小説家として書こうと思っていたものが書けずに終わってしまった無念はいかばかりか。「どなたか書いてくださってOKです」とテーマをあとに託しているが、そのテーマで著者の書いたものを読みたかったと思う読者も多いだろう。
闘病の日々は、コロナ禍真っ只中だ。緊急事態宣言が出たりオリンピック・パラリンピックが開催されたりと、普段とは違う現実の世界を感じ、眺めてもいる。そして思いはやはり、コロナから解放された世の中は見られないだろう、次の冬季オリンピックまでは生きていられないだろう、というところへ向かう。
著者は『恋愛中毒』で吉川英治文学新人賞、『プラナリア』で直木賞、最後の長編となってしまった『自転しながら公転する』で中央公論文芸賞と島清恋愛文学賞など、様々な文学賞を受賞している。テレビドラマ化された作品もある。『自転しながら公転する』を読み、リアルに繊細に描かれる、恋愛や夫婦、女性の生き方などが読者を引きつけることを、再認識している。
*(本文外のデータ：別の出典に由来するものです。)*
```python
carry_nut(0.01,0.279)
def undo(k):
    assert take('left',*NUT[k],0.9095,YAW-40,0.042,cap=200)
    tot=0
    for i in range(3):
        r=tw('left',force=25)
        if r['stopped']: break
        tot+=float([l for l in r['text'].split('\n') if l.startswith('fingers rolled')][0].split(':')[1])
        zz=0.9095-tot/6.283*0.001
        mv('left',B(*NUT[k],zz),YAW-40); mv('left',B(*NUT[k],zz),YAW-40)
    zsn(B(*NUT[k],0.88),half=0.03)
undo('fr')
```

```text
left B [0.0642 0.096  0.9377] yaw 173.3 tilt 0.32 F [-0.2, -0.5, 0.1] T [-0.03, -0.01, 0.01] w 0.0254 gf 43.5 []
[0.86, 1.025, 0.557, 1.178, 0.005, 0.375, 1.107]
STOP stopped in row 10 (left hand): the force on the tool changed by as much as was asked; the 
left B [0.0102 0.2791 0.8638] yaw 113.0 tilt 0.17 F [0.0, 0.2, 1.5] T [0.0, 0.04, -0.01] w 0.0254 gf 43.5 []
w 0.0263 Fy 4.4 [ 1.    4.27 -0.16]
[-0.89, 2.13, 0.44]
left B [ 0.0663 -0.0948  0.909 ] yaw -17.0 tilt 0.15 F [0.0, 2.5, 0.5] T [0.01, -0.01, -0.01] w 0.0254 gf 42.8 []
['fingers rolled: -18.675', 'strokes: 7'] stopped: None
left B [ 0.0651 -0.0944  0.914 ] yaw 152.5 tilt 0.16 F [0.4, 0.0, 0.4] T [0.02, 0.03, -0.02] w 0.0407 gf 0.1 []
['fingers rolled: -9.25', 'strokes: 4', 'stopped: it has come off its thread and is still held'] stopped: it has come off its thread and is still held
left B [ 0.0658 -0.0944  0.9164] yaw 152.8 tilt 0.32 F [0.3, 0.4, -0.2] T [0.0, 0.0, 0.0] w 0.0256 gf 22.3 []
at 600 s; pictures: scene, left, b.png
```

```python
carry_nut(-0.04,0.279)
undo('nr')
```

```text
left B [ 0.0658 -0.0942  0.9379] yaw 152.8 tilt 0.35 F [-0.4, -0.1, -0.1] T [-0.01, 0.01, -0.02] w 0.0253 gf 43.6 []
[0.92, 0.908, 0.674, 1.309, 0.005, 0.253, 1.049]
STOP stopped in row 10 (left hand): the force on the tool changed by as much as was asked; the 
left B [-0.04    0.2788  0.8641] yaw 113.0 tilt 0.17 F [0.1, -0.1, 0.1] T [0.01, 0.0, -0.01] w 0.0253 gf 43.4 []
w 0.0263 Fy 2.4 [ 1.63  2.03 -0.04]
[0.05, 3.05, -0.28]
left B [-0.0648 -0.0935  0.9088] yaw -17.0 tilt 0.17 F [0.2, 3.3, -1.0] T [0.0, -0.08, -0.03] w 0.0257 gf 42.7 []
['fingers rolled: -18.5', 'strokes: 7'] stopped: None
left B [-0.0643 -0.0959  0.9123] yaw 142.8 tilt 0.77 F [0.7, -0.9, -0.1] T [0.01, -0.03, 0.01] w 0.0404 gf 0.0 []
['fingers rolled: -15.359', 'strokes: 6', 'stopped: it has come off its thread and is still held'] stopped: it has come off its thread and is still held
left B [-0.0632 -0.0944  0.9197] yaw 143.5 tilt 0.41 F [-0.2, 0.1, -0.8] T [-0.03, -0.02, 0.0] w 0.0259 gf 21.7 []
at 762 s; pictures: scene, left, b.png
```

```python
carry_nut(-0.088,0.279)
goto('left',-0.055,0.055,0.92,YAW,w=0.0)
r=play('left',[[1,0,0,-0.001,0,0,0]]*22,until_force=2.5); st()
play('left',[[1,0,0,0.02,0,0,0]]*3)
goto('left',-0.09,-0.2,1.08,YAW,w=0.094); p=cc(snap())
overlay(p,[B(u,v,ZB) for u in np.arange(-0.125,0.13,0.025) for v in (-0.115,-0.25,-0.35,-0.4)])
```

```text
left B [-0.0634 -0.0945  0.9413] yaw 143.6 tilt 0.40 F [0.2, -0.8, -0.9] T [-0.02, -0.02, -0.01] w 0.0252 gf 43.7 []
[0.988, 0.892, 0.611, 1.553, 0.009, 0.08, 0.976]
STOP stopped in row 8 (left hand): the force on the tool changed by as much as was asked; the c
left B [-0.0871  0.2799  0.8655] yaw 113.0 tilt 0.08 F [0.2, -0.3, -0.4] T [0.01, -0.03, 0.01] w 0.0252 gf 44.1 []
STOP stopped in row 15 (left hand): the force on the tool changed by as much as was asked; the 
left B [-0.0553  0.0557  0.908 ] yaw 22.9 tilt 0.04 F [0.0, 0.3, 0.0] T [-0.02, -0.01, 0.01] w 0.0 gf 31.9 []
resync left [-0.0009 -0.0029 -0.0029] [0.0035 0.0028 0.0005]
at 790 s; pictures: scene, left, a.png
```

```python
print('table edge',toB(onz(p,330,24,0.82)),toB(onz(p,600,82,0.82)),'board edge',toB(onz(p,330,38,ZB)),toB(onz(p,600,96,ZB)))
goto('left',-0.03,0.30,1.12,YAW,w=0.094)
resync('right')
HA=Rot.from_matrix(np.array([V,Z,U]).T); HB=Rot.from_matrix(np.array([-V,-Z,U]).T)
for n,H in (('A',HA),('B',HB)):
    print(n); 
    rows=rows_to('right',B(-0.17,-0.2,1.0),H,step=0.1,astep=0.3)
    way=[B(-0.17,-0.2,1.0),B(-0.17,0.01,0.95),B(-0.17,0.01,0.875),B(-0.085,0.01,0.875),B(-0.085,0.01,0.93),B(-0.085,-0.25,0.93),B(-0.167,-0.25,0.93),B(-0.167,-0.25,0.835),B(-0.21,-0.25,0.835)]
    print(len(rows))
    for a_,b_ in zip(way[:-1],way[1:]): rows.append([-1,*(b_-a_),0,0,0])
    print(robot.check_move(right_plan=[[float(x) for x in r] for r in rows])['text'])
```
また、離婚後の一人暮らしの頃、うつ病に苦しんだ時期の日記も出版されている。本書も含めた日記の読者は、著者の思いや表現に癒され、救われることもあるだろう。
軽井沢に住んでいることもあり、コロナ禍でもあり、病気のことをあまり知らせていないこともあり、「ふたりで無人島に流されてしまったような、世の中の流れから離れてしまったような」著者とご夫君との日々は、感謝と愛情と、最後まで著者の身を離れることのない作家としての本能と意欲に満ちている。それは、まだ生涯を終えるには早すぎる一人の女性が、夫婦寄り添って過ごした最期の日々でもある。書名の『無人島のふたり』がしっくりくる。
初めて読む闘病記は、哀しいが、何か温かいものも感じさせてくれた。著者のお人柄を思い、こうした著書を残してくれたことに感謝したい。